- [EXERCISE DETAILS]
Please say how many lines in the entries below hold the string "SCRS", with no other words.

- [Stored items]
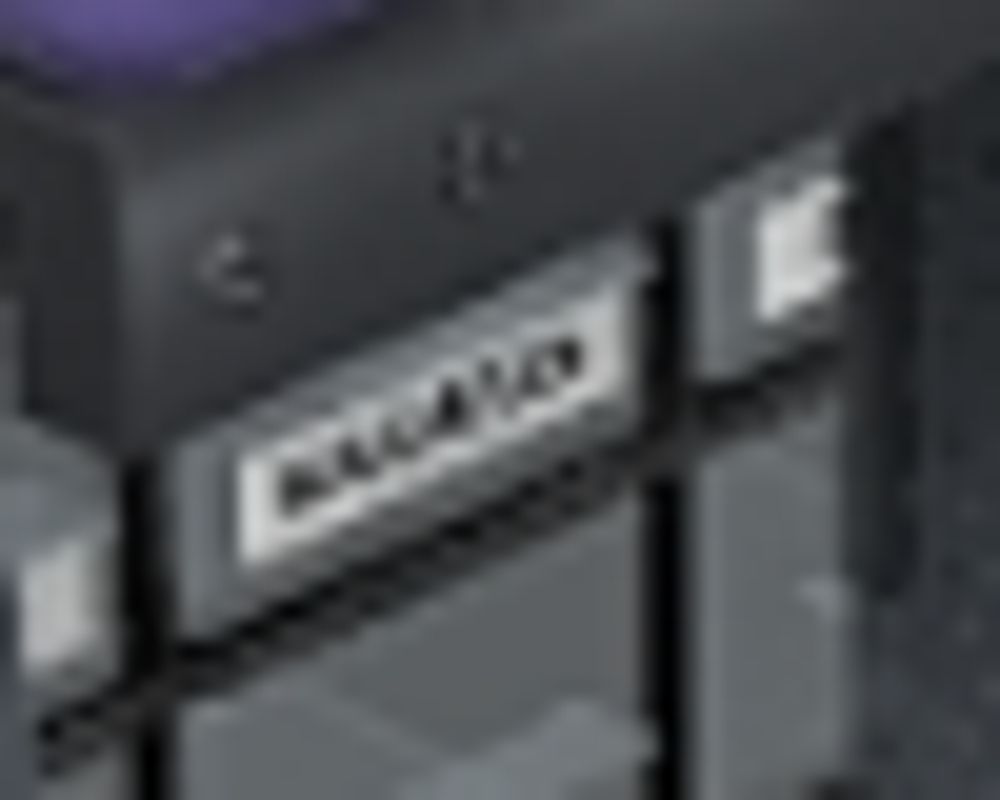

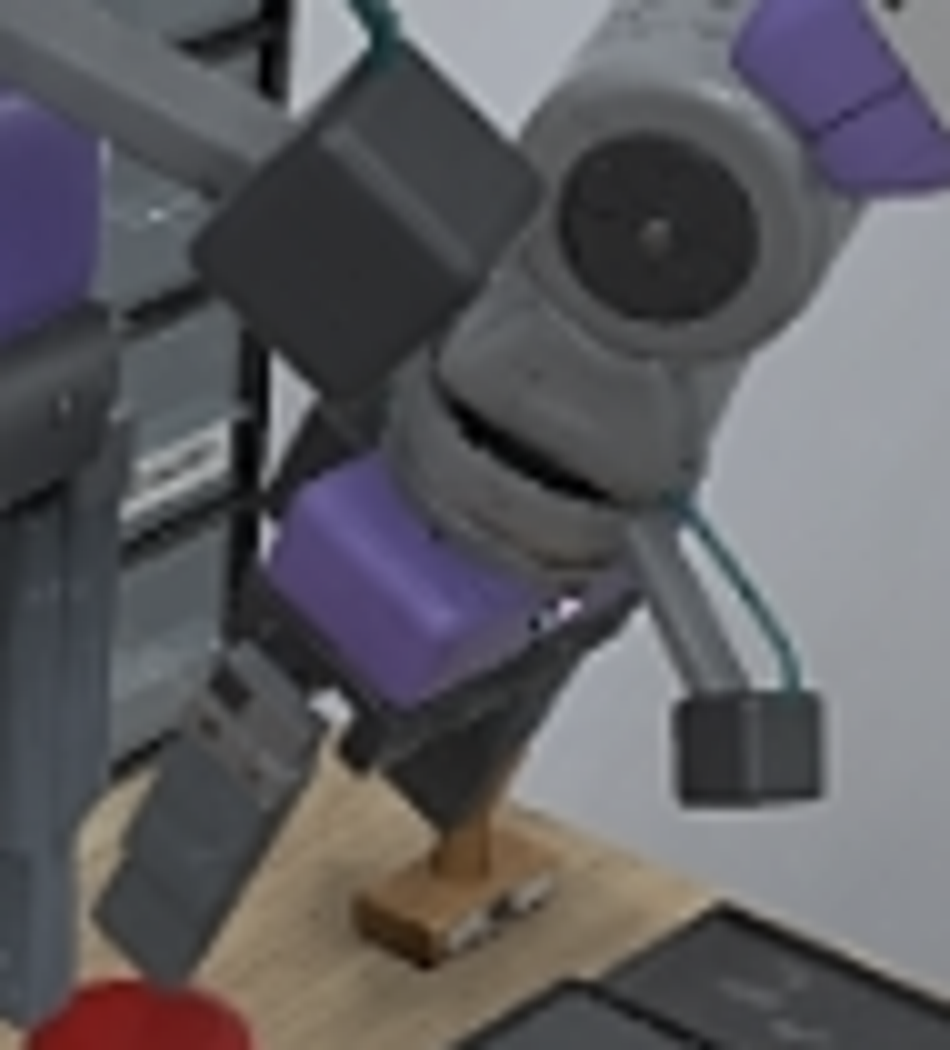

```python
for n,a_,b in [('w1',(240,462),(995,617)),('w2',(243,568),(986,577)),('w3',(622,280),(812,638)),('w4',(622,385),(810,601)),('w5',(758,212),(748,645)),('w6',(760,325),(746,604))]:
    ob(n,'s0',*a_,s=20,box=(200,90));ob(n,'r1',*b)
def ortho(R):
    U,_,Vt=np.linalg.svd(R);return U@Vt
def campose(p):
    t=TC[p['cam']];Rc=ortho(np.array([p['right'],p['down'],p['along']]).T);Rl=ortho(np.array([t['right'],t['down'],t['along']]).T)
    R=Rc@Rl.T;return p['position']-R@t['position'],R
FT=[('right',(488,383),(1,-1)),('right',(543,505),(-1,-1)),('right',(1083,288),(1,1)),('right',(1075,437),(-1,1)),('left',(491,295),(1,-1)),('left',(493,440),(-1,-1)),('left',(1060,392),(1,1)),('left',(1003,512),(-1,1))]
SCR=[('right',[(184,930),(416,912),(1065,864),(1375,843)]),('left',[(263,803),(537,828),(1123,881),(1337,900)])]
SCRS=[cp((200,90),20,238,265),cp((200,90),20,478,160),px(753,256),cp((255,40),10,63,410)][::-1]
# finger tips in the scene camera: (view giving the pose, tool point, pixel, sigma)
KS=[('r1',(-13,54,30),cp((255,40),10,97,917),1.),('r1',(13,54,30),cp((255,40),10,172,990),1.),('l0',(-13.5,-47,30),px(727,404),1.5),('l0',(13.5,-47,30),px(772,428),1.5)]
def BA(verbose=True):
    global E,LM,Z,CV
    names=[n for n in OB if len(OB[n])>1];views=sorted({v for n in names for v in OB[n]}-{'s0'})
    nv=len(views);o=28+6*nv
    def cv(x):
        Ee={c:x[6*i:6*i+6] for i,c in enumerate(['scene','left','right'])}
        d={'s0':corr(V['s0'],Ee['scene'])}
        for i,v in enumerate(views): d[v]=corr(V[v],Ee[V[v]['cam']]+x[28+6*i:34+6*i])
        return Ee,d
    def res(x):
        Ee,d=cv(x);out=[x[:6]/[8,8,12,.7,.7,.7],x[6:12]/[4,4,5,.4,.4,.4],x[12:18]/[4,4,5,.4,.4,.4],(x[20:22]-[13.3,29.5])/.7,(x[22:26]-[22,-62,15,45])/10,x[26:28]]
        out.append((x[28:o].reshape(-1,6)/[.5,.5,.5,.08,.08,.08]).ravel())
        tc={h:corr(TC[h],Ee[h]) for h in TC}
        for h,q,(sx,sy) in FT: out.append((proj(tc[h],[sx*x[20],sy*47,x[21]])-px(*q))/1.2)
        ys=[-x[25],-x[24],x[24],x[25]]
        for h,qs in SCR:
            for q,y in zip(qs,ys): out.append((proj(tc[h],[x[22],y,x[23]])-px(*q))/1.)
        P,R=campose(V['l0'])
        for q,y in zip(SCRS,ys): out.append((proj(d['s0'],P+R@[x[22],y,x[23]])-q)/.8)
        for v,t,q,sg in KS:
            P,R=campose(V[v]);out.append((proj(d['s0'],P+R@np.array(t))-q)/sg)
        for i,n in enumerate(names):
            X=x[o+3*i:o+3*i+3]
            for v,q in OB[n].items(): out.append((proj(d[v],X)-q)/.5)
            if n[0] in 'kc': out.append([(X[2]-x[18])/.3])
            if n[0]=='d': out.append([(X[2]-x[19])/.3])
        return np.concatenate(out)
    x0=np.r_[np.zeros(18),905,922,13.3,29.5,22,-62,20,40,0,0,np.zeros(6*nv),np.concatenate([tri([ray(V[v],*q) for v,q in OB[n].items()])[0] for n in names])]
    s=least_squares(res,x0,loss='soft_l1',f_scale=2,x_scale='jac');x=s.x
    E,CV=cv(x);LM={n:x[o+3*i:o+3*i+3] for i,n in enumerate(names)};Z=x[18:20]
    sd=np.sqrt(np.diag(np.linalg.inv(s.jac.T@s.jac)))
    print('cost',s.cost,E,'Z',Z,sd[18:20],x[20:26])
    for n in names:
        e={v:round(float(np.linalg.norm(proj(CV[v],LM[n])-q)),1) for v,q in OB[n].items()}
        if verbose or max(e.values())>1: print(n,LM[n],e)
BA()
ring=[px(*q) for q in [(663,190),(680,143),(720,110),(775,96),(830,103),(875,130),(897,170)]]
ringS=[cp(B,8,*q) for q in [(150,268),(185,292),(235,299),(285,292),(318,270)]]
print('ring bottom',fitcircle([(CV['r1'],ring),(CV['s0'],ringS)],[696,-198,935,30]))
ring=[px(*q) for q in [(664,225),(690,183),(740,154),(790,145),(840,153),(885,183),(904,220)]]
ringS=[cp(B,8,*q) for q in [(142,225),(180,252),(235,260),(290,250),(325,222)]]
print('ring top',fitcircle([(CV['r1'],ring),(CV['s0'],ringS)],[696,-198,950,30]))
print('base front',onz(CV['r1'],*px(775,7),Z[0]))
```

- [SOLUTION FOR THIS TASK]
2